De repente, as madeiras do piso começaram a tremer violentamente. Rodrigo tentou se manter equilibrado, mas o chão parecia se abrir sob seus pés, revelando um abismo profundo e sem fim, repleto de correntes de sangue que fluíam como rios infernais. O pavor tomou conta dele, e viu o velho e os outros idosos sendo arrastados pela força invisível do abismo, seus gritos misturando-se ao som do sangue borbulhante. O local parecia estar se deformando, esticando-se e ondulando, como se fosse um organismo vivo consumido por uma força sinistra.
O terror atingiu seu auge quando Rodrigo percebeu que tudo começava a se mover, alongando-se indefinidamente. O que parecia ser uma conexão com começo e fim era, na verdade, um caminho eterno. A cada passo que Rodrigo dava, o cenário ao seu redor se repetia de forma macabra: as lanternas, os gritos distantes, o grito do velho — tudo começava novamente. O homem solicitava sua ajuda e caminhava a seu lado até o encontro dos demais. A ponte voltava a engoli-los cada vez mais devagar, aumentando o sentimento de esquecimento e dor. A sensação de desespero se intensificava com a percepção de que não havia saída. Era um loop infinito.
Na cabeça de Rodrigo, nada era tão diferente de sua vida atual. Os dias solitários apenas se repetiam dentro de suas tarefas inúteis dentro do mausoléu criado para quase inconscientemente, colocar a culpa em si, na falta de atenção de seus filhos e netos.
Sem entender o que seria pior para seu futuro, tentou correr, mas a ligação alongava-se a cada passo. O vazio o envolvia, e ele começou a perceber a terrível verdade: a ponte não era apenas uma construção física, mas uma metáfora para um ciclo interminável de terror e sofrimento. O abismo abaixo não era apenas uma cavidade, mas um destino eterno, onde os esquecidos se tornavam eternamente vagantes. Tudo continuava a se estender, uma linha interminável de martírio, onde a esperança e a luz eram consumidas pela escuridão inesgotável.

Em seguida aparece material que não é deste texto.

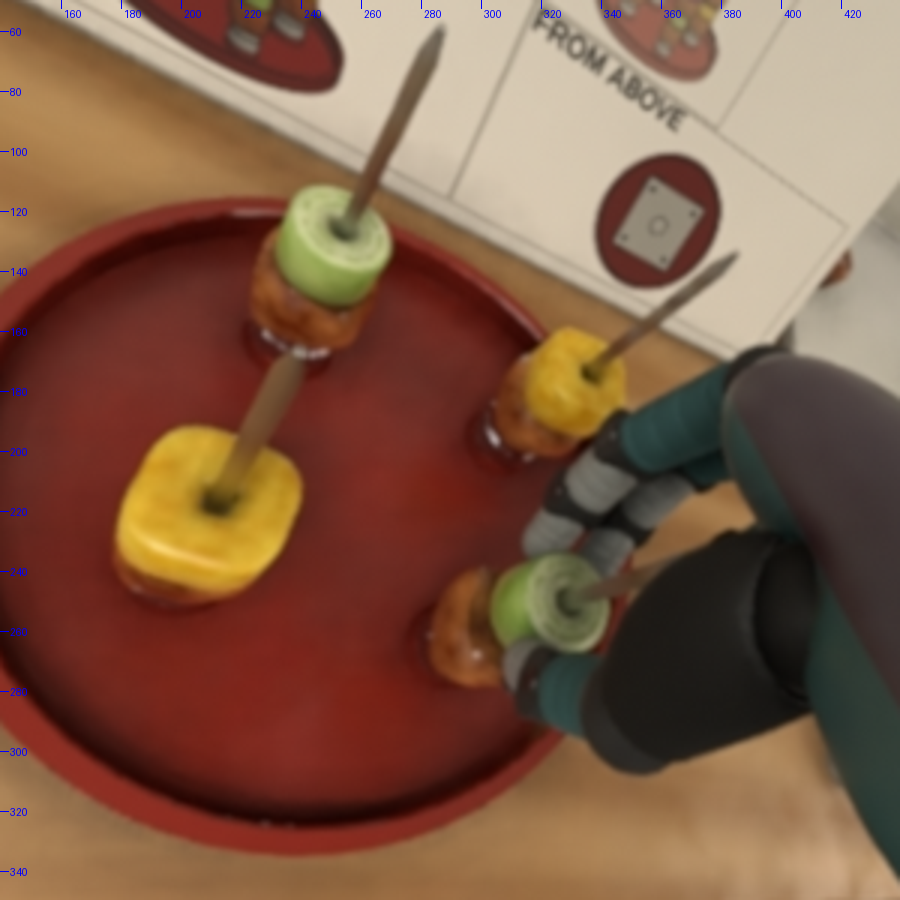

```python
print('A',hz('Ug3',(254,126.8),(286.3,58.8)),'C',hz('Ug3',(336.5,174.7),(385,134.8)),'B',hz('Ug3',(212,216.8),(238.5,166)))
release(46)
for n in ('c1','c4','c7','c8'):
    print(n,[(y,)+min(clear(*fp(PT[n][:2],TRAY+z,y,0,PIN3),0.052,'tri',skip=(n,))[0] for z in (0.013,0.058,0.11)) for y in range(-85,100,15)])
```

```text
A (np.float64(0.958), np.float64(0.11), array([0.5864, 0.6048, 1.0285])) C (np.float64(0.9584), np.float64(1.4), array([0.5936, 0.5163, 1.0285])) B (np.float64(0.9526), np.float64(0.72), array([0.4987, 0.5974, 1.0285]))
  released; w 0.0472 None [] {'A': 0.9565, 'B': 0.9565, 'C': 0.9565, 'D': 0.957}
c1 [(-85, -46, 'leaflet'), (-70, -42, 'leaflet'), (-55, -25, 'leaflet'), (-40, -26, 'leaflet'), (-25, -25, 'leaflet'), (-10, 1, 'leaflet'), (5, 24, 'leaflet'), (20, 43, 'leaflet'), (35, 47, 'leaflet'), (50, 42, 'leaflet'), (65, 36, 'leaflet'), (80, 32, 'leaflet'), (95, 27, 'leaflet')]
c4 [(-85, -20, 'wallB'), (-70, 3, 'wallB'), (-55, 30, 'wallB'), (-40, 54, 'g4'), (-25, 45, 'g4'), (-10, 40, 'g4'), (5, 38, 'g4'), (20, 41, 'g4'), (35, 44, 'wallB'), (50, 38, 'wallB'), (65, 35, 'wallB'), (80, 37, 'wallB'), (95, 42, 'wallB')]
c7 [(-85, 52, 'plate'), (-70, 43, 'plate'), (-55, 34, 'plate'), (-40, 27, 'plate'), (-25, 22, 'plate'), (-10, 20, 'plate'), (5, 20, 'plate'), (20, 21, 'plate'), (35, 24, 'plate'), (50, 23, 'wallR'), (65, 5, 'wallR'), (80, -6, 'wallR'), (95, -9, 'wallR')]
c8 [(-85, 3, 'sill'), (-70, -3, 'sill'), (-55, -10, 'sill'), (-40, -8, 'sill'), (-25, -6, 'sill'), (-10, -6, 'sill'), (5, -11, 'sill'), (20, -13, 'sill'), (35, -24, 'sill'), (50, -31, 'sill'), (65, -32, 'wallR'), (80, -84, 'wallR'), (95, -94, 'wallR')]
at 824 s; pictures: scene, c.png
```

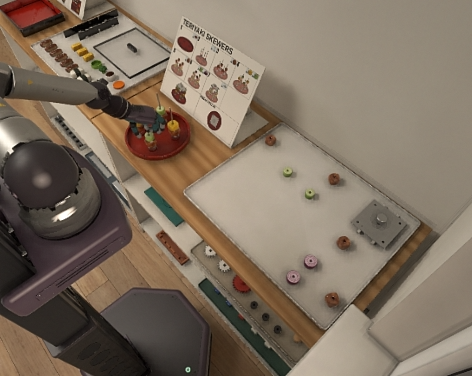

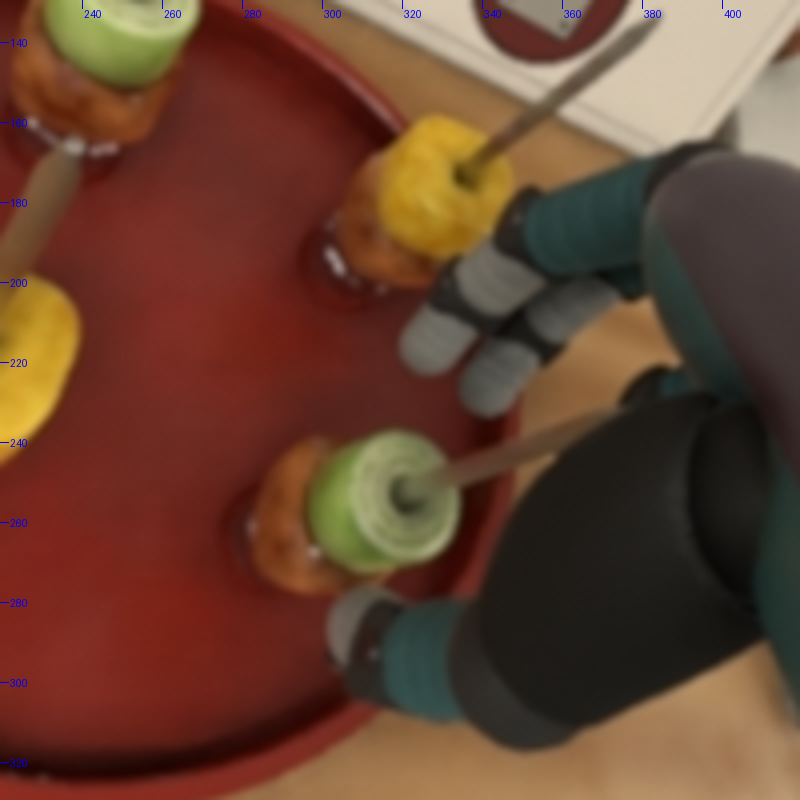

Com um grito de desespero, Rodrigo se lançou para frente, mas foi engolido pela névoa escura. O tempo e o espaço se desfizeram ao seu redor, e ele foi absorvido pelo ciclo sem fim, tornando-se mais um espírito perdido na Ponte Eterna. Preso na eternidade, Rodrigo vagava pela ponte, revivendo incessantemente os momentos de sua vida, sentindo cada vez mais a dor da solidão e o peso das memórias que o consumiam. Cada lembrança era uma faca perfurando sua alma, e cada tentativa de encontrar uma saída resultava em mais dor e desespero. A escuridão da ponte era um espelho de sua própria mente, um labirinto sem fim, onde cada caminho levava a mais sofrimento.
Na vila de Santo Armelindo, logo deixaram de perguntar pelo antigo morador da casa 66. A lenda continuou a assombrar os habitantes, mas ninguém se atrevia a se aproximar do local. Parecia que o ar emitia um aviso sombrio para aqueles que ousassem seguir o chamado da carta misteriosa. A ponte continuava a se estender, uma linha interminável de dor e remorso, um lugar onde a esperança e a luz eram consumidas pela escuridão interminável.
A poucos metros das ruínas da casa de Rodrigo, algum tempo depois de sua partida, Jonas, imerso em seus pensamentos solitários, foi atingido por um papel amassado. Passou a mão pelos cabelos longos e brancos, forçou a bengala para alcançar o chão e recolheu o papel. Com dificuldade, abriu-o, tentando equilibrar o corpo, e leu as poucas palavras:
"Jonas, venha até a Ponte Eterna. Sua presença se faz necessária."
Virou lentamente, olhou para sua casa antiga e silenciosa, deixando escorrer uma lágrima triste. Então, com um pesaroso destino à vista, começou a andar. O caminho estava traçado, eterno e obscuro.